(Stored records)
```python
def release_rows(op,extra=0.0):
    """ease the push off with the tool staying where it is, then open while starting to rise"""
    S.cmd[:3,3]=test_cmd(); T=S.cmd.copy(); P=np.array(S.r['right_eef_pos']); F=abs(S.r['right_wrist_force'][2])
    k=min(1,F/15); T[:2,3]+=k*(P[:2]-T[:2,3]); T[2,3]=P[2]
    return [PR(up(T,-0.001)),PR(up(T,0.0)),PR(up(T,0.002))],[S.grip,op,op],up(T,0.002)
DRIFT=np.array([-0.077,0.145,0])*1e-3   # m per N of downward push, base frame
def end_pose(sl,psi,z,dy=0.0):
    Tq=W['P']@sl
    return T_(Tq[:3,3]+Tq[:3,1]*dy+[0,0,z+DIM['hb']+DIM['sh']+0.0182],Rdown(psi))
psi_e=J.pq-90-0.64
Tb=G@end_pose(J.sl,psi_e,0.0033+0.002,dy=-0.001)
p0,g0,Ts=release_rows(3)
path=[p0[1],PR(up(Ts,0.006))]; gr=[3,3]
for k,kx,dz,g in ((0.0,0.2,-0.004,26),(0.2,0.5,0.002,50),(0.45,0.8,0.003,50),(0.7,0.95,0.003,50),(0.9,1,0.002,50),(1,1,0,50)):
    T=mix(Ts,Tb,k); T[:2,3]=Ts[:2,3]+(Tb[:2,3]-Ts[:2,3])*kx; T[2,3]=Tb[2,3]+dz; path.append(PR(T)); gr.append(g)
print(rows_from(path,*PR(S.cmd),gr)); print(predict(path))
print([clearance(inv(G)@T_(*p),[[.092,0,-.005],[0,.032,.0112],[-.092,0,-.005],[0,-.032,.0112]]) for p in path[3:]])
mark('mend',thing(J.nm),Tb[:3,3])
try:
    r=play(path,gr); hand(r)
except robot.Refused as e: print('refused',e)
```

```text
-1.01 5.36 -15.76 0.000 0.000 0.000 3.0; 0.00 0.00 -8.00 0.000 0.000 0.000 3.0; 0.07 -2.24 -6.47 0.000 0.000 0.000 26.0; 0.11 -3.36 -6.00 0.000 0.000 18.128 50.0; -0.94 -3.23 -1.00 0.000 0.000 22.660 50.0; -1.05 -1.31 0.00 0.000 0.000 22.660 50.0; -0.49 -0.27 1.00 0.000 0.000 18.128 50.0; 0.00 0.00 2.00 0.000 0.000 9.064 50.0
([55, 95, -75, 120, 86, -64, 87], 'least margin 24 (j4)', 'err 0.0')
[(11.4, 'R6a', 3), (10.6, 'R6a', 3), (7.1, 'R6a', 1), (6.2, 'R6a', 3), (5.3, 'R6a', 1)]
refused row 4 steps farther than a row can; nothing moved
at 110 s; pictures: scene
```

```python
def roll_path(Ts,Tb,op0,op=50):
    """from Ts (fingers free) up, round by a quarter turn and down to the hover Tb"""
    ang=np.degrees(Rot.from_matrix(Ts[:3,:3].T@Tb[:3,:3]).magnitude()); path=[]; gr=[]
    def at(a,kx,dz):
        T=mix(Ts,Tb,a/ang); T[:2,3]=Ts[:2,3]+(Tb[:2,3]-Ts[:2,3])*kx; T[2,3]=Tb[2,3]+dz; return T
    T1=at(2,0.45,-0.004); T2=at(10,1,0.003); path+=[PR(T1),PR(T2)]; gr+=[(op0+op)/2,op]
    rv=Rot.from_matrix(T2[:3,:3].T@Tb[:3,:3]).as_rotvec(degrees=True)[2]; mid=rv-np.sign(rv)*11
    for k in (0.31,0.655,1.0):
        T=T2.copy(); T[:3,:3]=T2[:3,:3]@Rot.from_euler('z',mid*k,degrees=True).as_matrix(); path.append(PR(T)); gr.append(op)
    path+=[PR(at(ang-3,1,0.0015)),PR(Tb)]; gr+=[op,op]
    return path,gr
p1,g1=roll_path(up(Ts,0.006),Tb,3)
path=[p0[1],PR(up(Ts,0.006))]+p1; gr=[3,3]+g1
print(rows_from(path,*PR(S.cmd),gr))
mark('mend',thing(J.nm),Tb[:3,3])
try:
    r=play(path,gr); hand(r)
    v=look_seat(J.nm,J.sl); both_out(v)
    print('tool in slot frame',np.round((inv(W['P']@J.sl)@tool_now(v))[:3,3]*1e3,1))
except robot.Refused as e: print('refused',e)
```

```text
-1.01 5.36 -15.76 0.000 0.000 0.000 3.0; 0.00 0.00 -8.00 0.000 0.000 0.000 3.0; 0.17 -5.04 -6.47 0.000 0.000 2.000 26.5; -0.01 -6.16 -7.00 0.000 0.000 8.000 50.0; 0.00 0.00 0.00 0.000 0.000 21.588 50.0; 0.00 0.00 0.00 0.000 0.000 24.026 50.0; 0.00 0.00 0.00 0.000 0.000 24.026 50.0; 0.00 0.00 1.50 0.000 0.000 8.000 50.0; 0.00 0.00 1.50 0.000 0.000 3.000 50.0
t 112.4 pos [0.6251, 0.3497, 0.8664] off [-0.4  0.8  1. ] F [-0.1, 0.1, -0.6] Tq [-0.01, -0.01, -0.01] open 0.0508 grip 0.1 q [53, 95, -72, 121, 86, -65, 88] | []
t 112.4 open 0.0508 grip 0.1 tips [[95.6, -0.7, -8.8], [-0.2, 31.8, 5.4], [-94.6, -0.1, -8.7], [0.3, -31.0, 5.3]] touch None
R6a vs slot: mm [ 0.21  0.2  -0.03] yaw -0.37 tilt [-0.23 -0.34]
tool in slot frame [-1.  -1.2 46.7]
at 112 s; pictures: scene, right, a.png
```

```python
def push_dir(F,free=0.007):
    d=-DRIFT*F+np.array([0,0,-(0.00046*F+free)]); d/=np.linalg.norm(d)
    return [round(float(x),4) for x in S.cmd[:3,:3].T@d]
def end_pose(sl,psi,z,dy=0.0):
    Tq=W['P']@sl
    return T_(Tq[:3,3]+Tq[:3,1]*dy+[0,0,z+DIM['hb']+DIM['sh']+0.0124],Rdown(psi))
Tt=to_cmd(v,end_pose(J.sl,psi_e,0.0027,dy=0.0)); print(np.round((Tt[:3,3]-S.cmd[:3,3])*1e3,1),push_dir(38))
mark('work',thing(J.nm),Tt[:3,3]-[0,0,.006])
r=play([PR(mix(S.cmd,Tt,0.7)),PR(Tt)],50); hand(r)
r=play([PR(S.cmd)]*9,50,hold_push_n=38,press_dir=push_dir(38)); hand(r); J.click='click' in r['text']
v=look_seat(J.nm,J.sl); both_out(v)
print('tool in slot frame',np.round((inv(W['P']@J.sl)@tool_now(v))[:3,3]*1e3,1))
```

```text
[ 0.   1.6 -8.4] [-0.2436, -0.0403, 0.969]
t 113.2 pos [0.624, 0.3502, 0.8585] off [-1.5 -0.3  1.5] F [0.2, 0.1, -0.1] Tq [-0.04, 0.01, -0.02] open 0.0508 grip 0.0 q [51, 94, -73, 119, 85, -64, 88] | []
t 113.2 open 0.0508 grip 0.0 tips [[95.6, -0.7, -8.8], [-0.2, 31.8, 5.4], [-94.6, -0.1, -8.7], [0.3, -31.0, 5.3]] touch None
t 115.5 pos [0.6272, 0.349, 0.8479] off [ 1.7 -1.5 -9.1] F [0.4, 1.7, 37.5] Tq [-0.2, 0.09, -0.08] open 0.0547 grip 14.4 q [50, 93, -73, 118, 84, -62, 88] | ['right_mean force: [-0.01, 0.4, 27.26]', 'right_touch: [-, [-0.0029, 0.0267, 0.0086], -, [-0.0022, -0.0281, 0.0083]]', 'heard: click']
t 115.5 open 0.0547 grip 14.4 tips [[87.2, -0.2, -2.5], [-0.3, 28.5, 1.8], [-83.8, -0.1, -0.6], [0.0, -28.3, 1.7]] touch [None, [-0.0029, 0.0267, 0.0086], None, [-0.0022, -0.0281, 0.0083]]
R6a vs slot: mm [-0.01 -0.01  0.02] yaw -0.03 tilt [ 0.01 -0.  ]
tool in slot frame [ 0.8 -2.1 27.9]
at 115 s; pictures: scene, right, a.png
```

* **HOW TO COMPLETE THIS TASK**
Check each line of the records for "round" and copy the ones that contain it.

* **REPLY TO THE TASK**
    """from Ts (fingers free) up, round by a quarter turn and down to the hover Tb"""
    print('tool in slot frame',np.round((inv(W['P']@J.sl)@tool_now(v))[:3,3]*1e3,1))
    return [round(float(x),4) for x in S.cmd[:3,:3].T@d]
Tt=to_cmd(v,end_pose(J.sl,psi_e,0.0027,dy=0.0)); print(np.round((Tt[:3,3]-S.cmd[:3,3])*1e3,1),push_dir(38))
print('tool in slot frame',np.round((inv(W['P']@J.sl)@tool_now(v))[:3,3]*1e3,1))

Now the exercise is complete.